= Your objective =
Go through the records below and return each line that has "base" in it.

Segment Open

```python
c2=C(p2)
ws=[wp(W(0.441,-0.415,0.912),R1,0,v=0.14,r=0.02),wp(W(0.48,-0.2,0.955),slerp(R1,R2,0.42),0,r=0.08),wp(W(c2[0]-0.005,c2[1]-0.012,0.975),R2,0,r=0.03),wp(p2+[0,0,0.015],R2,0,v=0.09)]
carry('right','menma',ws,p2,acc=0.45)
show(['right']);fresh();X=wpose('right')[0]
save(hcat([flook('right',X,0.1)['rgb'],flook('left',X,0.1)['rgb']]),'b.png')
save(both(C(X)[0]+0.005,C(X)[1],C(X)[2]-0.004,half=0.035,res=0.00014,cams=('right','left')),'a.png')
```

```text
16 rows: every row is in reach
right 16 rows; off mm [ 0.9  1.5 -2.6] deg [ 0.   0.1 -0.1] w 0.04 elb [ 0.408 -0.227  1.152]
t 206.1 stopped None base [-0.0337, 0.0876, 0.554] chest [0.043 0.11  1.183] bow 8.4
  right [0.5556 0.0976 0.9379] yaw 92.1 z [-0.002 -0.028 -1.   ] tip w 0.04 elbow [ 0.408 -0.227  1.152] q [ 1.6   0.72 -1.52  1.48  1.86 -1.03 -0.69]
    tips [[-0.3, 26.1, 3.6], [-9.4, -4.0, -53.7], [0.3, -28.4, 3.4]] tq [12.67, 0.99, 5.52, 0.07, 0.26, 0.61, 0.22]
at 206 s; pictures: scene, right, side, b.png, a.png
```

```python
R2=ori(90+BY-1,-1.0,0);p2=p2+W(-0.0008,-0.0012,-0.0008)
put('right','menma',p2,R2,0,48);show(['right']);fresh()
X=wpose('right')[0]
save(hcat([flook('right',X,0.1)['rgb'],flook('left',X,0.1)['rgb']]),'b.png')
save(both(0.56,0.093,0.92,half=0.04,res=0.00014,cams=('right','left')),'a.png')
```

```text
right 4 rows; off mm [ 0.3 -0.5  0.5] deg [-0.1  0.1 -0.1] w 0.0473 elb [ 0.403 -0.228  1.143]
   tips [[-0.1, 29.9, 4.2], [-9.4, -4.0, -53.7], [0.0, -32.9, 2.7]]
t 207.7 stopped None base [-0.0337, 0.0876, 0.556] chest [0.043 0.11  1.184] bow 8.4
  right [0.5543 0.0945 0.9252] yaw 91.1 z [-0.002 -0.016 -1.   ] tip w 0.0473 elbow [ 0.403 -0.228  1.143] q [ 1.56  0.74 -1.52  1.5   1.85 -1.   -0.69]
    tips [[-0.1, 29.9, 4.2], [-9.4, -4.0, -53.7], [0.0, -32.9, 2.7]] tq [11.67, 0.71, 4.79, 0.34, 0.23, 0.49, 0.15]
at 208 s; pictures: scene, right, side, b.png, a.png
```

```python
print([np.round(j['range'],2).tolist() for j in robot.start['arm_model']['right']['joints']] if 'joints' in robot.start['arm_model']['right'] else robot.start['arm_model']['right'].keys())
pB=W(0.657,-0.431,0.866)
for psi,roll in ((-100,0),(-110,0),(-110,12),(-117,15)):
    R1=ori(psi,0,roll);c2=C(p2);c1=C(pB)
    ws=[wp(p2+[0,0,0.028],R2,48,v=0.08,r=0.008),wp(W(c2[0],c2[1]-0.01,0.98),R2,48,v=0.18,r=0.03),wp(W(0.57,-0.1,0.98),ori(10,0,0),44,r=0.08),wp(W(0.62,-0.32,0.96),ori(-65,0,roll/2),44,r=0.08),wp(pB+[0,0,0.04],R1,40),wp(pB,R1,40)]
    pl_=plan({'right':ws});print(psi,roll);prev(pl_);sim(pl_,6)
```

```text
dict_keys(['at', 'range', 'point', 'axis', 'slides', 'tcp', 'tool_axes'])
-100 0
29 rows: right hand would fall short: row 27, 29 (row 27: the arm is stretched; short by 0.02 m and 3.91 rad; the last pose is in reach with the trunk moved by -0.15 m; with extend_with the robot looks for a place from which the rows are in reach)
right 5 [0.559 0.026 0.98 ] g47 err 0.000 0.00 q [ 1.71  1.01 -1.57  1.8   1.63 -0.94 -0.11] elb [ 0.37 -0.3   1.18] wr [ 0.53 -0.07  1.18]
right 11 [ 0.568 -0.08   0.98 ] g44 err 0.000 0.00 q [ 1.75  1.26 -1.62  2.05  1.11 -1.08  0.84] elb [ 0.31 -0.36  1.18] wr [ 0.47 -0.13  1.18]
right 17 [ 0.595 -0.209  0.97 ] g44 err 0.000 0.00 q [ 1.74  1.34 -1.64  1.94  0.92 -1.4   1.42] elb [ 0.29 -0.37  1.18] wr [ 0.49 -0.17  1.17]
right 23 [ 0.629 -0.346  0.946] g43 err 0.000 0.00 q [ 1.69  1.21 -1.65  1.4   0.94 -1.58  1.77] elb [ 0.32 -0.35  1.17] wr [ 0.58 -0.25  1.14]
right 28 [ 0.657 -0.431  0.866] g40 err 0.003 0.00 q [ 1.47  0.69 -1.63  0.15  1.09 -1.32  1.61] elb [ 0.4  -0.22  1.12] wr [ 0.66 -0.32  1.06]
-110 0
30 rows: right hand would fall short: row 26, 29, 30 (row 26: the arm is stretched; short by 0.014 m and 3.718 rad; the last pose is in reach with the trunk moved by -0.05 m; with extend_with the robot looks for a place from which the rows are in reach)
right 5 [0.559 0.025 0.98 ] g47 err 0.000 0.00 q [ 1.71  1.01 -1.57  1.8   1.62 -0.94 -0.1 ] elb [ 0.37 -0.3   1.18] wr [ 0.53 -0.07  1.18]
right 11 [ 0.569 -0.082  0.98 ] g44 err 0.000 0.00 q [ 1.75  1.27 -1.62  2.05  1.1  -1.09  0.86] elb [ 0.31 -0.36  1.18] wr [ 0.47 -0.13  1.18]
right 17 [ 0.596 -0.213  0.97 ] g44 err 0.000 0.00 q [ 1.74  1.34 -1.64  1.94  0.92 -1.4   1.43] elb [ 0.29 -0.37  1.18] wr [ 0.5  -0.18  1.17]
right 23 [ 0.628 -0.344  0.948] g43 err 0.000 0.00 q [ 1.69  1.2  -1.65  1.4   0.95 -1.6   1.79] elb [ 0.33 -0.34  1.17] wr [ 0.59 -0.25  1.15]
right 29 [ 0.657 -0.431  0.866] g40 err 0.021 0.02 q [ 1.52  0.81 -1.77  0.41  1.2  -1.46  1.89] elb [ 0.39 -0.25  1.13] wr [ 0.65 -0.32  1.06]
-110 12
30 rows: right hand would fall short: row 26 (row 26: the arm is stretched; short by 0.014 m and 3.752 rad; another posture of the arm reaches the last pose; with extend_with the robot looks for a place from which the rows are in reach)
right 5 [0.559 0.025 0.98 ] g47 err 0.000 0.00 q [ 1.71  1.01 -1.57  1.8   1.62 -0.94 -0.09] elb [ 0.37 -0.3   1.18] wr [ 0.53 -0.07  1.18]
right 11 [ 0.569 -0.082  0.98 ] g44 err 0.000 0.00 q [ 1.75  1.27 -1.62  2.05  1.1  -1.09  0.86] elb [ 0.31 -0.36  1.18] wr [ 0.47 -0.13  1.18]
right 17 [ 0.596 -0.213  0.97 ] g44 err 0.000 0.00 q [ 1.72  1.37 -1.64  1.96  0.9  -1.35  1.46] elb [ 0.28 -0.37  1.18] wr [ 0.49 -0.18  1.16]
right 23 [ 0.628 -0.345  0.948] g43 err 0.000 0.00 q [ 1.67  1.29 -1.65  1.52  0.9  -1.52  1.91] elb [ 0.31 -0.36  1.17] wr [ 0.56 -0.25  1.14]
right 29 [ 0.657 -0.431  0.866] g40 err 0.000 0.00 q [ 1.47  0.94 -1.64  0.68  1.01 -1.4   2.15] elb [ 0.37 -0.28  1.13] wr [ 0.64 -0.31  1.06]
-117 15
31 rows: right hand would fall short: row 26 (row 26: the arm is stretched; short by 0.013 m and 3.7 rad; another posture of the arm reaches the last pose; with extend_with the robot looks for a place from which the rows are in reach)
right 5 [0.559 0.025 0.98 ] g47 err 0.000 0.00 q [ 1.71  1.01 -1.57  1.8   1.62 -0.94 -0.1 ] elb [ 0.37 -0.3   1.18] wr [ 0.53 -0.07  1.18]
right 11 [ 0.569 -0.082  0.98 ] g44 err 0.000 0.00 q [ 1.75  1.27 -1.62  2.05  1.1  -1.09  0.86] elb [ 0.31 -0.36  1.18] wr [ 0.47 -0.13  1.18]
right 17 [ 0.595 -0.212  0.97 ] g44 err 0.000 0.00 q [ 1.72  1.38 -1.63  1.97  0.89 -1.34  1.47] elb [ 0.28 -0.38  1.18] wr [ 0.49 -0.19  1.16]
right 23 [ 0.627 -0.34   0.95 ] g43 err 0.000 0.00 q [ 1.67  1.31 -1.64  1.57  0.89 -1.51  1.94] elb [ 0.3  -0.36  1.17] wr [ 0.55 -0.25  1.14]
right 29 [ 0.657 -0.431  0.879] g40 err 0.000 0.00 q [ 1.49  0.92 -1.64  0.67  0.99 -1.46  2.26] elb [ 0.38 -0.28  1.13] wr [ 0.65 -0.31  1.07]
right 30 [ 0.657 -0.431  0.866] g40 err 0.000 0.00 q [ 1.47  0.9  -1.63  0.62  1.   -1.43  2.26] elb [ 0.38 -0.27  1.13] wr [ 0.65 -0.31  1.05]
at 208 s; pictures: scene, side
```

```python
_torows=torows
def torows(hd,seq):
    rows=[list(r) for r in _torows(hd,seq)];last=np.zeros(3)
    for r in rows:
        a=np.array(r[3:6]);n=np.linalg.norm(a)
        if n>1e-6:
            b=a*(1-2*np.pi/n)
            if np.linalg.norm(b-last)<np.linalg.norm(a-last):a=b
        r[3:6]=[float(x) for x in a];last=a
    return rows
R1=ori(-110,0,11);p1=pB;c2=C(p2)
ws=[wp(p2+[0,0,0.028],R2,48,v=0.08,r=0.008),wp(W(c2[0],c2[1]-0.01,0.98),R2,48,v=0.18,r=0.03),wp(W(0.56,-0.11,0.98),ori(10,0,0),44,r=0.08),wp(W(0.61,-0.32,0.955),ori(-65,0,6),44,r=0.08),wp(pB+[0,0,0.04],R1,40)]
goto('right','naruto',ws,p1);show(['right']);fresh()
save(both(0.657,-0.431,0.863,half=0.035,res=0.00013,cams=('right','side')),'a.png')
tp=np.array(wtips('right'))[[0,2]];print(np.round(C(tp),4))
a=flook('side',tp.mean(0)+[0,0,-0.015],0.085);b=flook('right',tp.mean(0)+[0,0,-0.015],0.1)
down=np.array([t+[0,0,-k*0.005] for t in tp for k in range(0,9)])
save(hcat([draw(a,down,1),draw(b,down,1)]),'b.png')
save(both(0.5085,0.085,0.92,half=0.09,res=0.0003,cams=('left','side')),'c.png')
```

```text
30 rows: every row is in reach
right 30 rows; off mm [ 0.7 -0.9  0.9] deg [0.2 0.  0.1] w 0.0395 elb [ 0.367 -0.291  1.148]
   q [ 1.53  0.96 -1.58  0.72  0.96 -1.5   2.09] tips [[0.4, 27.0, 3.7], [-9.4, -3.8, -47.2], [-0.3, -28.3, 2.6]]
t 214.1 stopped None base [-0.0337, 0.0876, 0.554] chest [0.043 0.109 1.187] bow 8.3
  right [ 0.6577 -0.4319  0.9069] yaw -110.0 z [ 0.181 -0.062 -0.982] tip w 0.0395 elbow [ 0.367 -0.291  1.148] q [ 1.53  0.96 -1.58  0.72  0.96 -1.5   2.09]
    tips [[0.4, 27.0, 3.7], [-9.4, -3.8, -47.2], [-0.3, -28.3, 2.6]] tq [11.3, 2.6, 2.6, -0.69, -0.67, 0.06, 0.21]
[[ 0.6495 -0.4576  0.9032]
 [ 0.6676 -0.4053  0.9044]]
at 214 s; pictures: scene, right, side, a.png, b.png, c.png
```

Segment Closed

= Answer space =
t 206.1 stopped None base [-0.0337, 0.0876, 0.554] chest [0.043 0.11  1.183] bow 8.4
t 207.7 stopped None base [-0.0337, 0.0876, 0.556] chest [0.043 0.11  1.184] bow 8.4
t 214.1 stopped None base [-0.0337, 0.0876, 0.554] chest [0.043 0.109 1.187] bow 8.3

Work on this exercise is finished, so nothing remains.